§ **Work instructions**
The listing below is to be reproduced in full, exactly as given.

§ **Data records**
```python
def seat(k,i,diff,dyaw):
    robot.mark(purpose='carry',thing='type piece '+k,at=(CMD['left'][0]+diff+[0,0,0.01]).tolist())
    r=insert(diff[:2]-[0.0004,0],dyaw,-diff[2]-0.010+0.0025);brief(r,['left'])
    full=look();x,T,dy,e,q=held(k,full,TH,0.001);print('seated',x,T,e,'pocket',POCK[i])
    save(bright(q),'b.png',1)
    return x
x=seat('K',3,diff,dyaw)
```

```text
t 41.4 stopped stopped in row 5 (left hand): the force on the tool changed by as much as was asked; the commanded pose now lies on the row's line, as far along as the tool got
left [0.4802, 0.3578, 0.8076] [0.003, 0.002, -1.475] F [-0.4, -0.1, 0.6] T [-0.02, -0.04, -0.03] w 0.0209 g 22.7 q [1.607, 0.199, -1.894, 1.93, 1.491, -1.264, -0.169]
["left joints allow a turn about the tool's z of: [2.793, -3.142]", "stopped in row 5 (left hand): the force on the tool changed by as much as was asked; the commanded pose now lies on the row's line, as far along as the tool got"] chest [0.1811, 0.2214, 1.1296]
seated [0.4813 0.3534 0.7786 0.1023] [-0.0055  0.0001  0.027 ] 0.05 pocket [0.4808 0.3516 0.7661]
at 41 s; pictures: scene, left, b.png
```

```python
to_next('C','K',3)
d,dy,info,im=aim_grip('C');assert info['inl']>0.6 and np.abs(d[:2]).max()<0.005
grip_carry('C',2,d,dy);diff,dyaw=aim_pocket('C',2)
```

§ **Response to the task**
```python
def seat(k,i,diff,dyaw):
    robot.mark(purpose='carry',thing='type piece '+k,at=(CMD['left'][0]+diff+[0,0,0.01]).tolist())
    r=insert(diff[:2]-[0.0004,0],dyaw,-diff[2]-0.010+0.0025);brief(r,['left'])
    full=look();x,T,dy,e,q=held(k,full,TH,0.001);print('seated',x,T,e,'pocket',POCK[i])
    save(bright(q),'b.png',1)
    return x
x=seat('K',3,diff,dyaw)
```

```text
t 41.4 stopped stopped in row 5 (left hand): the force on the tool changed by as much as was asked; the commanded pose now lies on the row's line, as far along as the tool got
left [0.4802, 0.3578, 0.8076] [0.003, 0.002, -1.475] F [-0.4, -0.1, 0.6] T [-0.02, -0.04, -0.03] w 0.0209 g 22.7 q [1.607, 0.199, -1.894, 1.93, 1.491, -1.264, -0.169]
["left joints allow a turn about the tool's z of: [2.793, -3.142]", "stopped in row 5 (left hand): the force on the tool changed by as much as was asked; the commanded pose now lies on the row's line, as far along as the tool got"] chest [0.1811, 0.2214, 1.1296]
seated [0.4813 0.3534 0.7786 0.1023] [-0.0055  0.0001  0.027 ] 0.05 pocket [0.4808 0.3516 0.7661]
at 41 s; pictures: scene, left, b.png
```

```python
to_next('C','K',3)
d,dy,info,im=aim_grip('C');assert info['inl']>0.6 and np.abs(d[:2]).max()<0.005
grip_carry('C',2,d,dy);diff,dyaw=aim_pocket('C',2)
```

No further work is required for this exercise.